Paul Robeson Defended Jewish Anti-Fascists From Stalinism

In 1949, Paul Robeson performed the “Song of the Jewish Partisans” in Moscow, in the Yiddish original. At a time of rising Stalinist antisemitism, Robeson’s act of solidarity made clear his stand against any form of racism.

Paul Robeson listens to a speech during the Peace Partisans World Congress in Moscow on April 20, 1949.

Paul Robeson listens to a speech during the Peace Partisans World Congress in Moscow on April 20, 1949. (AFP via Getty Images)


In 1949, the African American singer Paul Robeson, known for his anti-racist stand, performed the “Song of the Jewish Partisans” (“Zog nit keyn mol”) in its original version, in Yiddish, at a concert in Moscow. It was an expression of support for his friends in the Jewish Anti-Fascist Committee, at the time being repressed in the antisemitic Stalinist “campaign against cosmopolitanism.”

Fifty years after the singer’s death, the artist and activist Alexey Markin revisited this story in an exhibition in Hamburg called Entangled Voices. He also invited the Russian protest ensemble Arkadiy Kots to participate, which recorded a new version of the “Song of the Jewish Partisans” in seven languages, including Arabic and Ukrainian.
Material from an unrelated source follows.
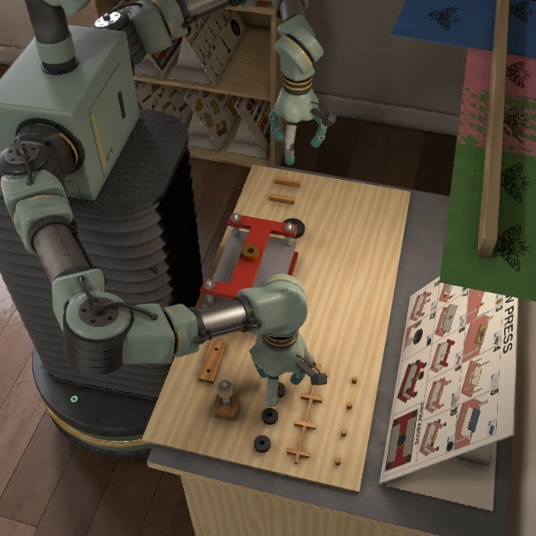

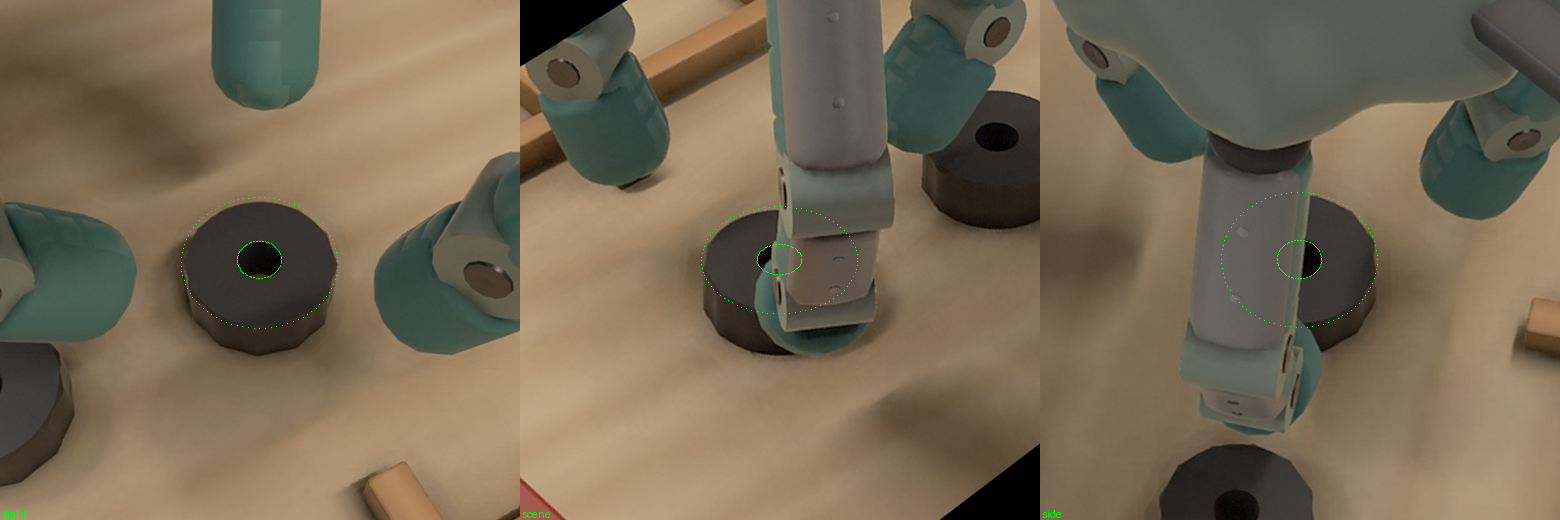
In this conversation between those involved, the participants discussed the historical importance of the project and its meaning for today.


Alexey Markin

Paul Robeson is one of the most legendary figures of the black civil rights movement in the Soviet context, alongside W. E. B. Du Bois and Angela Davis. In the USSR, he was an extremely popular singer, known and loved by generations. Robeson first came to the Soviet Union in 1934 at the invitation of Sergei Eisenstein, and after that he visited the country six more times; his last visit took place in 1961, when he came for medical treatment — precisely during the period of Yuri Gagarin’s flight into space.